D.2.2 The Standard Task Dispatching Policy

Syntax

1
The form of a pragma Task_Dispatching_Policy is as follows:

2
pragma Task_Dispatching_Policy(policy_identifier );

Legality Rules

3
The policy_identifier shall either be FIFO_Within_Priorities or an implementation-defined identifier.

3.a
Implementation defined:  Implementation-defined policy_identifiers allowed in a pragma Task_Dispatching_Policy.

Post-Compilation Rules

4
A Task_Dispatching_Policy pragma is a configuration pragma.

5
If the FIFO_Within_Priorities policy is specified for a partition, then the Ceiling_Locking policy (see D.3) shall also be specified for the partition.

Dynamic Semantics

6
[A task dispatching policy specifies the details of task dispatching that are not covered by the basic task dispatching model. These rules govern when tasks are inserted into and deleted from the ready queues, and whether a task is inserted at the head or the tail of the queue for its active priority.] The task dispatching policy is specified by a Task_Dispatching_Policy configuration pragma.

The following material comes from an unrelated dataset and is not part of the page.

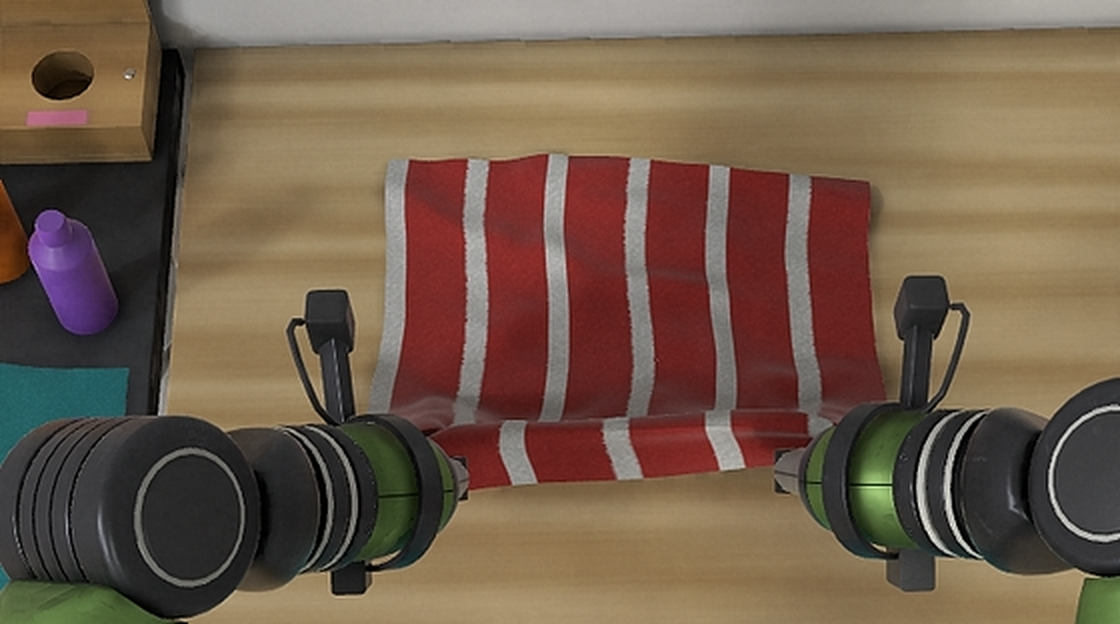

If no such pragma appears in any of the program units comprising a partition, the task dispatching policy for that partition is unspecified.

7
The language defines only one task dispatching policy, FIFO_Within_Priorities; when this policy is in effect, modifications to the ready queues occur only as follows:

8 ·
When a blocked task becomes ready, it is added at the tail of the ready queue for its active priority.

9 ·
When the active priority of a ready task that is not running changes, or the setting of its base priority takes effect, the task is removed from the ready queue for its old active priority and is added at the tail of the ready queue for its new active priority, except in the case where the active priority is lowered due to the loss of inherited priority, in which case the task is added at the head of the ready queue for its new active priority.

10 ·
When the setting of the base priority of a running task takes effect, the task is added to the tail of the ready queue for its active priority.

11 ·
When a task executes a delay_statement that does not result in blocking, it is added to the tail of the ready queue for its active priority.

11.a
Ramification: If the delay does result in blocking, the task moves to the "delay queue", not to the ready queue.

12
Each of the events specified above is a task dispatching point (see D.2.1).

13
In addition, when a task is preempted, it is added at the head of the ready queue for its active priority.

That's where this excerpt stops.